V. P. Sinis

Resonant acceptor states and terahertz stimulated emission of uniaxially strained germanium

The stimulated emission spectrum of uniaxially strained p-Ge is presented. The energy spectrum of the states of a shallow acceptor in Ge under uniaxial compression is calculated. The threshold pressure at which the acceptor state split off from the ground state becomes resonant is found. The pressure dependence of the width of this resonant level is calculated. The stimulated emission lines are identified. In particular, it is shown that the principal emission peak corresponds to the transition of holes from the resonant 1s (1sr) state to the local p±1 state. The probabilities of optical transitions are calculated. A mechanism of population inversion due to the intense resonant scattering of hot holes with an energy corresponding to the position of the 1sr level is proposed.

Gunn domains and stimulated far-infrared radiation in p-Ge under uniaxial deformation

Abstract The influence of electrical domain formation on far-infrared radiation in p-Ge at uniaxial compression was studied. The intensity of the spontaneous radiation was shown to be controlled by the domain length. The reciprocal influence of domain instability and stimulated far-IR emission was observed.

Hot carrier effect on resonant state THz laser operation

A comprehensive theoretical study of the operation of the strained hot hole p-Ge RSL is performed. Hot hole kinetics in strained p-Ge under an applied electric field is studied and heavy and light hole distribution functions are found as a solution to the Boltzmann kinetic equation, which includes interactions with acoustic and optical phonons, as well as resonant and nonresonant ionized impurity scattering. Nonequilibrium population of the localized acceptor states is obtained as a solution to the system of rate equations within the two-level model for an impurity level structure. Conditions for the formation of the intracentre population inversion are studied as a function of the electric field and external strain. We have observed that the population inversion is formed in a wide range of electric fields and, therefore, could be easily achieved. Net gain at the THz frequencies is calculated using the nonequilibrium hot hole distribution function and the localized states population. The possibility of achieving net THz gain in semiconductors by injection of hot carriers into impurity resonant states is demonstrated.

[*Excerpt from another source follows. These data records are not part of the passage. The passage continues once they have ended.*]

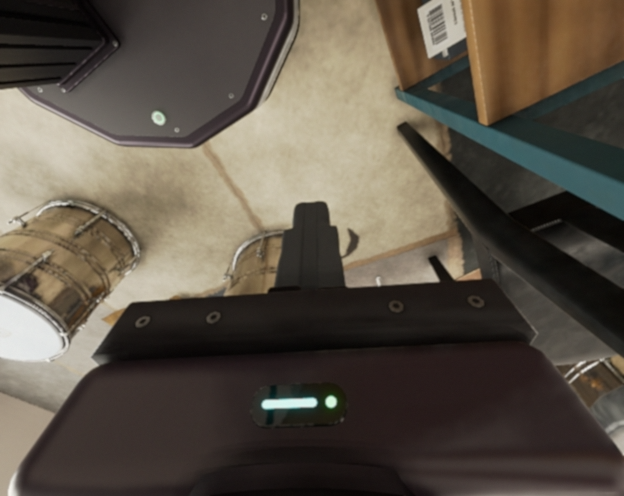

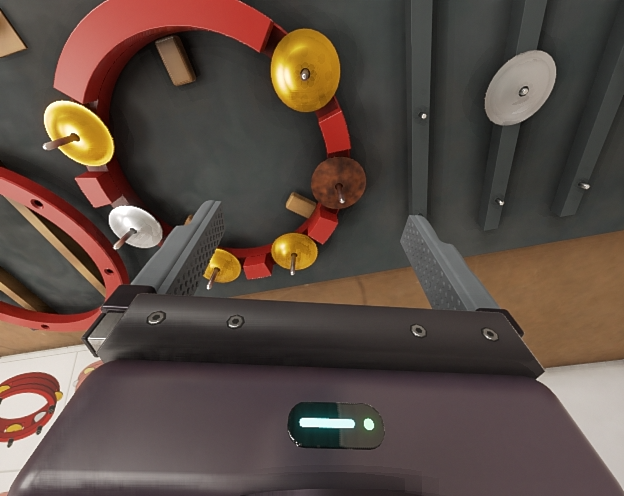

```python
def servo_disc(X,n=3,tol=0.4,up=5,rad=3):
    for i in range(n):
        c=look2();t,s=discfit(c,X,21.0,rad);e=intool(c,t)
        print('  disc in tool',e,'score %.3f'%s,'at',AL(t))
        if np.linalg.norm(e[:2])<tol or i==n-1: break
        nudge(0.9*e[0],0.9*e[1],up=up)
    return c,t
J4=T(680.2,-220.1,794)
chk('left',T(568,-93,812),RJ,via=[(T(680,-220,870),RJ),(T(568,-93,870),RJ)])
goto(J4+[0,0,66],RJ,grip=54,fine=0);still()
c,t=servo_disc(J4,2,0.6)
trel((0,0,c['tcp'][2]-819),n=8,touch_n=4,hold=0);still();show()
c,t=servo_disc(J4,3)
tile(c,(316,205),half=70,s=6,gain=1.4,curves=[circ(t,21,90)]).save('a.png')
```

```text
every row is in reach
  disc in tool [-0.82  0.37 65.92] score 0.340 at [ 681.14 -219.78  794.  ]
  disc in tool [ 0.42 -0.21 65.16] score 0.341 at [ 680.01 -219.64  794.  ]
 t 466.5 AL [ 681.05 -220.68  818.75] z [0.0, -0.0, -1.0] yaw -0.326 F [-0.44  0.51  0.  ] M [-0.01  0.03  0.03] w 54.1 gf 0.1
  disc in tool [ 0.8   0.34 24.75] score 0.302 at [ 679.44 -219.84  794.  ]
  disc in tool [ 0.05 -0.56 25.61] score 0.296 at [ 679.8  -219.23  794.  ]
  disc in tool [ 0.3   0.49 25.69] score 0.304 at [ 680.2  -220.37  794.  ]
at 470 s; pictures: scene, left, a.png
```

Stimulated THz emission of acceptor-doped SiGe/Si

An intense THz emission was observed from strained SiGe/Si quantum-well structures under strong pulsed electric field. The p-type structures were MBE-grown on n-type Si substrate and δ-doped with boron. Lines with wavelengths near 100 microns were observed in the emission spectrum. The modal structure in the spectrum gave evidence for the stimulated nature of the emission. The origin of the THz emission was attributed to intracenter optical transitions between resonant and localized boron levels.

Far-infrared lasing due to intracenter optical transitions in Ge

Stimulated emission of far-IR radiation from uniaxially compressed p-Ge in strong electric fields is shown to be due to population inversion of strain split acceptor levels. The peak corresponding to the optical transitions between split- off and ground acceptor states is found in the spectrum of stimulated emission. The strong frequency tuning by stress due to pressure dependence of the energy splitting of these states is obtained. The inversion takes place as the split- off acceptor state is in the valence band continuum.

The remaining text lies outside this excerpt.